According to Iyobosa, the Oga account is a cutting-edge innovation from Keystone Bank that aims to fill a need created by the apprenticeship program in the southeast. It is a component of their culture, according to her.

She continued by saying that the account is used to assist the ‘Oga’ (master) in paying their ‘boi’ (apprentice) after a few years.

“The Oga account is a goal-driven savings account that enables you to conveniently save money toward the settlement due when your apprentice, or “boi,” graduates” she said.

“This account has been set up to speak to your lifestyle requirements and promote fiscal responsibility. At the time of admission, a specified lump sum is targeted, and from there, savings are made gradually until the predetermined goal is met.

“This will assist you as the Oga in making sure that you will not run out of money before your apprentice or boi has finished his years of service and must be paid.”

Anayo Nwosu, Divisional Head of Keystone Bank, also spoke to ARISE News and said that the product solves a market need that is as old as the Bible. He said that the product will be accessible to the public for as long as the bank is standing or continues to live and described apprenticeship as African culture.

“The apprenticeship model is a way of thinking about how to finance and invest in human resource entrepreneurial activities to promote economic growth, stability, and sustainable livelihood. This approach has a reputation for being highly effective, so much so that the Harvard Business Review recently decided to include it as a case study,” he said.

A few customers spoke during the event, recalling how Keystone had benefited them and how the product would benefit them.

“It is an opportunity for the oga’s in the market to save and help their apprentices, as well as to settle them when due,” said Chief Chigozie Okeke, a customer.

Another client, Chukuma Uzoka, thinks that Keystone made a wise decision because their apprentices rely so much on them. He added that since this is an investment in human capital and many of them did not attend school, they would tremendously profit from it if they could understand the product.

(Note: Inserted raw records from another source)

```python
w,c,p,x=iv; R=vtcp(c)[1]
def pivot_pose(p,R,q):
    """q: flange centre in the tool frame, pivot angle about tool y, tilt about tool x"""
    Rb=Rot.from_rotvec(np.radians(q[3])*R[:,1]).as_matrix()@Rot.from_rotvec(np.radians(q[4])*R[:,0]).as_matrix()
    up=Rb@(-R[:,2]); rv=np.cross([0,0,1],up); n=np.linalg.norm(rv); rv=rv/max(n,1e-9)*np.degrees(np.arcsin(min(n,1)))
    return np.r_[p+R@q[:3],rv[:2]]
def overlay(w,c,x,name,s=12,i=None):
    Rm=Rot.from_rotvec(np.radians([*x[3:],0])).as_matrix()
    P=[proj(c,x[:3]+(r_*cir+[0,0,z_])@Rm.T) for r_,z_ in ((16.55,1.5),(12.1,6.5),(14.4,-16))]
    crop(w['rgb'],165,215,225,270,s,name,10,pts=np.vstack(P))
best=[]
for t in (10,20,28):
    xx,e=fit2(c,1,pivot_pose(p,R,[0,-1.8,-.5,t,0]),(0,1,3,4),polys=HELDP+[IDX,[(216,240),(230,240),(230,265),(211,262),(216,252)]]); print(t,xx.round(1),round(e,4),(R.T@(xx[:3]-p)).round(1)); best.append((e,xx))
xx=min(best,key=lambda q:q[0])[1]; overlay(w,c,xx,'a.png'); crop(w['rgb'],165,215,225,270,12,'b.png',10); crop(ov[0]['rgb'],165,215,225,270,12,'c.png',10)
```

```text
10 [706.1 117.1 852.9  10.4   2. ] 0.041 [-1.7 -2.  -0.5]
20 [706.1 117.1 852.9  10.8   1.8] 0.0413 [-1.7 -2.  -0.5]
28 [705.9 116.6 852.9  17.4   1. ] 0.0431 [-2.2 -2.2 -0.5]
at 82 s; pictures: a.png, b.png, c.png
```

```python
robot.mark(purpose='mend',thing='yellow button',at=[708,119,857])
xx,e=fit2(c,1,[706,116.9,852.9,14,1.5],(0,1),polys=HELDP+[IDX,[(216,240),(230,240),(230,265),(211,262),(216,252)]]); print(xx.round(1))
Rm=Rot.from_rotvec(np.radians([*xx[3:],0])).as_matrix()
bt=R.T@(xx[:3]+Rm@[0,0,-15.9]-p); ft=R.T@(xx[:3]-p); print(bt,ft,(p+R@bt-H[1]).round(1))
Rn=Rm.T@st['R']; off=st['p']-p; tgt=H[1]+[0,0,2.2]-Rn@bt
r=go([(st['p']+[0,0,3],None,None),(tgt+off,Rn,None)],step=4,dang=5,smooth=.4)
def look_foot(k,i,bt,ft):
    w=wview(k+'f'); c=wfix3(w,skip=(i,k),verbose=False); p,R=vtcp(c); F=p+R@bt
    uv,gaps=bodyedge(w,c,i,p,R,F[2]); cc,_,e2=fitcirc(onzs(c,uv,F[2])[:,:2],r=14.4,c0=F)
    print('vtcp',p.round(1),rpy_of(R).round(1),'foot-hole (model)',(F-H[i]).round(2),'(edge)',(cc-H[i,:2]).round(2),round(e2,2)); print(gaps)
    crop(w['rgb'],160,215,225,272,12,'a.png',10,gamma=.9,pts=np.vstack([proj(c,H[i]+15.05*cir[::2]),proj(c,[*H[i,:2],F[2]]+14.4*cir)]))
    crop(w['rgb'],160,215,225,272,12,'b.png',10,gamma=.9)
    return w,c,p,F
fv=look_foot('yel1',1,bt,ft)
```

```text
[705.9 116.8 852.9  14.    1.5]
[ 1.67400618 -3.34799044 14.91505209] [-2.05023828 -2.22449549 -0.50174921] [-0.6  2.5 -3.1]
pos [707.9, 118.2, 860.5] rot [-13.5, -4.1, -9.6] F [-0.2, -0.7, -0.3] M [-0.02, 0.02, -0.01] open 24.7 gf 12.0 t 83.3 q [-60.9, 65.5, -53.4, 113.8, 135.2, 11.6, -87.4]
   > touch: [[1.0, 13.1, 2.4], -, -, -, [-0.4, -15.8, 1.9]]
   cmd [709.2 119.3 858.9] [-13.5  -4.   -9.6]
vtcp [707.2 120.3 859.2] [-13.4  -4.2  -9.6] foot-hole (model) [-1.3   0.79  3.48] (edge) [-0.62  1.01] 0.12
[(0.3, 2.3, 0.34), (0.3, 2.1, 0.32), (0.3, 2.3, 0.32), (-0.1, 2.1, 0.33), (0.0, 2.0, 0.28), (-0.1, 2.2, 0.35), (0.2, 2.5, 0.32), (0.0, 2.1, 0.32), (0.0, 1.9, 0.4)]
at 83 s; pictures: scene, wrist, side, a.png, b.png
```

These are the advantages of the product:

• A higher interest rate to make sure you get more value for your money.

• No account maintenance fees: No costs associated with maintaining the account

• You are permitted to manage as many sub-accounts as you desire for your boys or apprentices.

• There is no maximum term; the minimum savings commitment is for three (3) years. You can decide to save for five or ten years.

• Ease of funding account – To make sure the account runs well, a standing order will also be set up, allowing you to deposit money without always going to the branch that is nearest to you.

• Investment as Collateral – If you wish to obtain a loan, you may also use the account as collateral.

· Helps you develop a culture of saving

There are some limitations in place to allow you to achieve your objective while still enjoying all these benefits, such as the following:

• You will not have access to debit cards, internet banking, or mobile apps to help you resist the temptation to make withdrawals or transfers.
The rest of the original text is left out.